Hyracodon
Hyracodon is een uitgestorven geslacht van zoogdieren, dat voorkwam van het Vroeg-Oligoceen tot het Vroeg-Mioceen.
Hyracodon Fossiel voorkomen: Vroeg-Oligoceen tot Vroeg-Mioceen | ||||||||||||||||
---|---|---|---|---|---|---|---|---|---|---|---|---|---|---|---|---|
Taxonomische indeling | ||||||||||||||||
| ||||||||||||||||
Geslacht | ||||||||||||||||
Hyracodon Leidy, 1856 | ||||||||||||||||
| ||||||||||||||||
Afbeeldingen Hyracodon op | ||||||||||||||||
|
Beschrijving
Deze 150 cm lange hoornloze neushoorn was lichtgebouwd en kon snel rennen. Dit kwam door de lichte voeten, die snel en beweeglijk waren, omdat het aantal tenen was gereduceerd. De spieren waren geconcentreerd in het bovenbeen. Omdat het dier geen wapens had om zich te verdedigen, was de vlucht de enige manier om te ontkomen aan zijn natuurlijke vijanden, zoals de carnivore Hyaenodon en de vele primitieve hondachtigen.

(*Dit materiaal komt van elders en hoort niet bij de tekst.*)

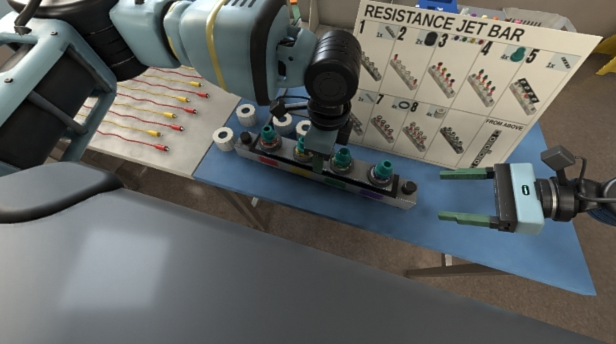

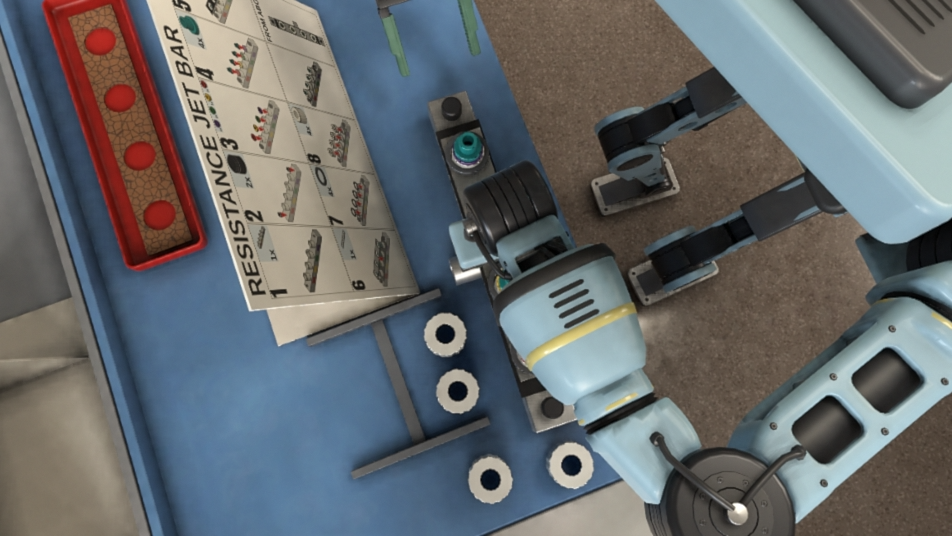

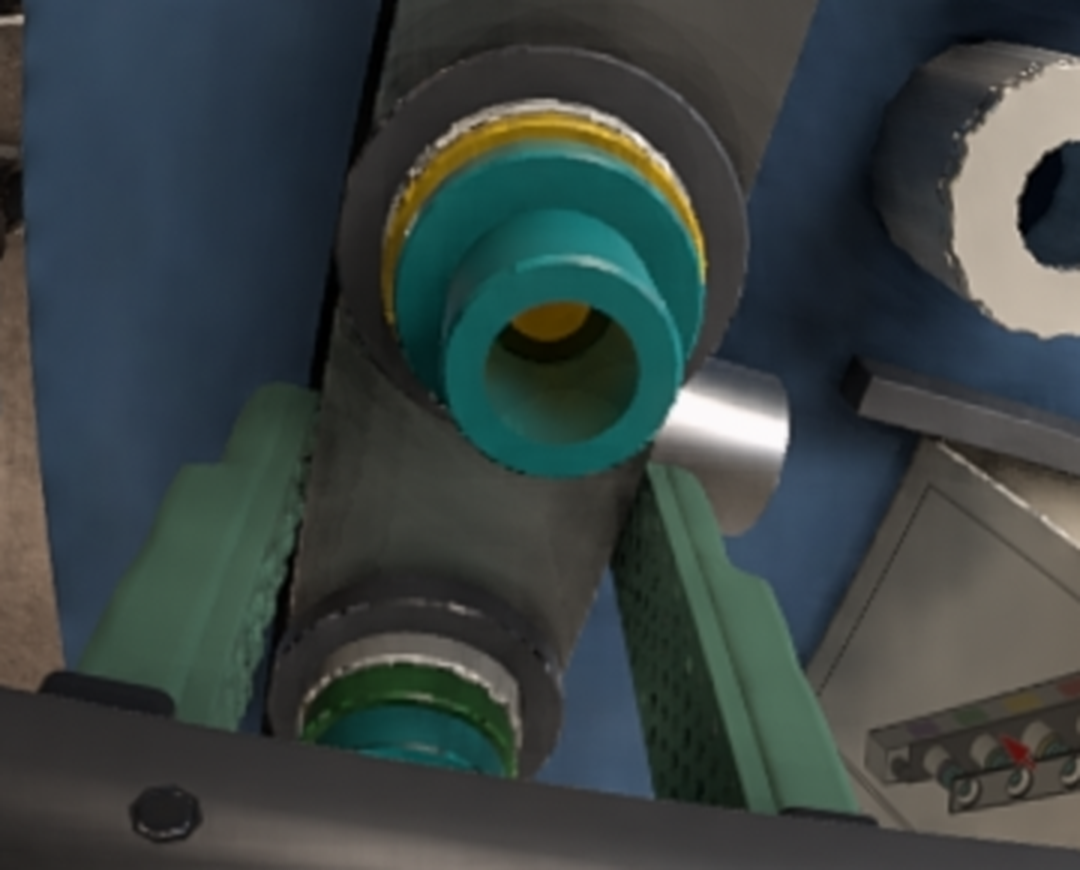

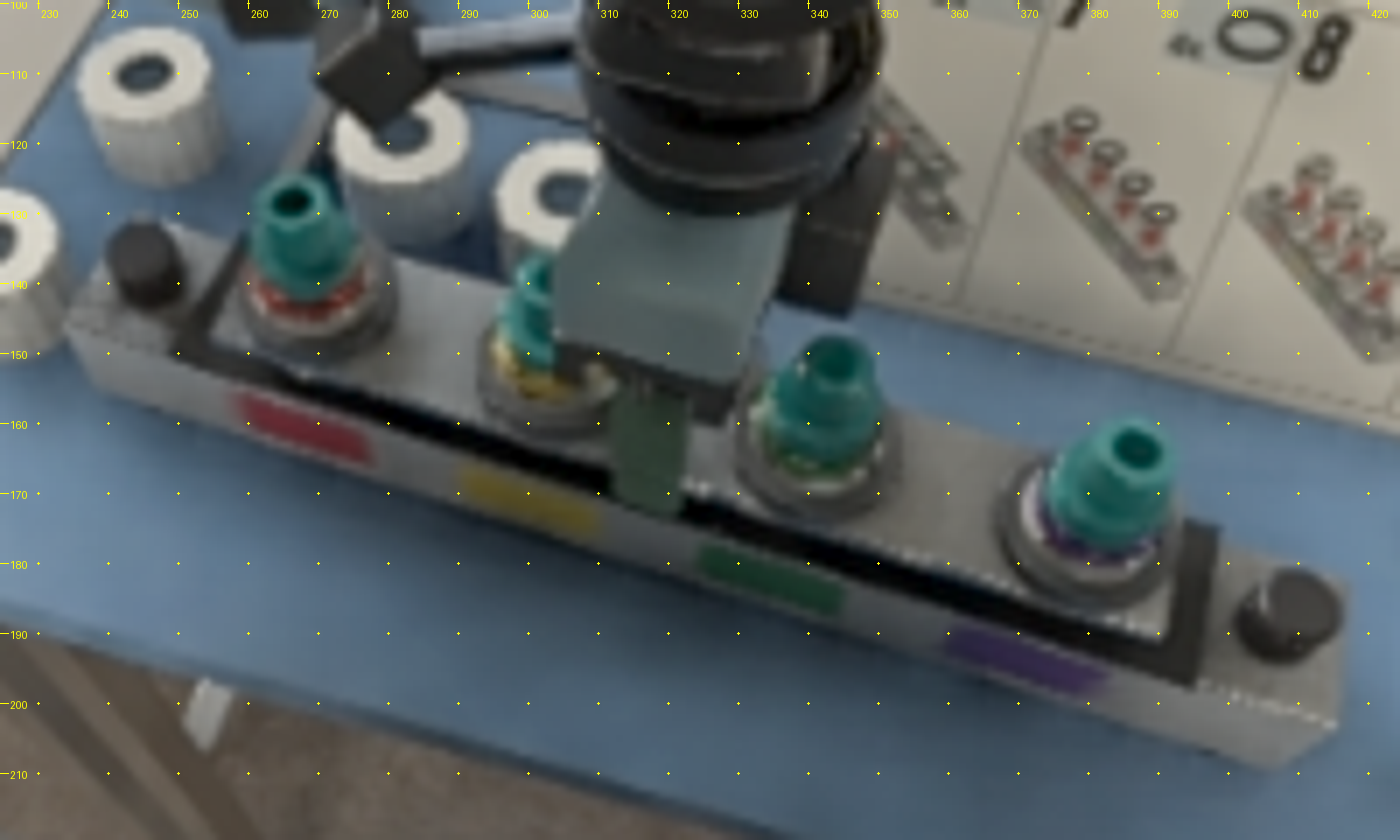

Hyracodons schedel was groot in vergelijking met de rest van het lichaam. Het gebit van Hyracodon leek op dat van latere neushoorns, maar het was een veel kleiner dier en verschilde heel weinig in uiterlijk van de primitieve paarden waarvan het een tijdgenoot was (32-26 miljoen jaar geleden). De laagkronige kiezen waren uitermate geschikt voor het kauwen van bladeren. Het had een korte, brede snuit en zijn lange, slanke ledematen had drie vingers. Net als de primitieve paarden woonden hyracodonten in open bossen en beboste steppen en veranderden van bladeren naar grazend gras. Ze stierven uit zonder afstammelingen achter te laten en markeren het einde van de fylogenetische tak van hoornloze, lopende neushoorns. Dit kleine, snel lopende wezen was nauw verwant aan het grootste landzoogdier dat ooit heeft geleefd, het 20-ton zware Paraceratherium.
Vondsten
Resten van dit dier werden gevonden in Noord-Amerika (Saskatchewan, North Dakota, South Dakota en Nebraska).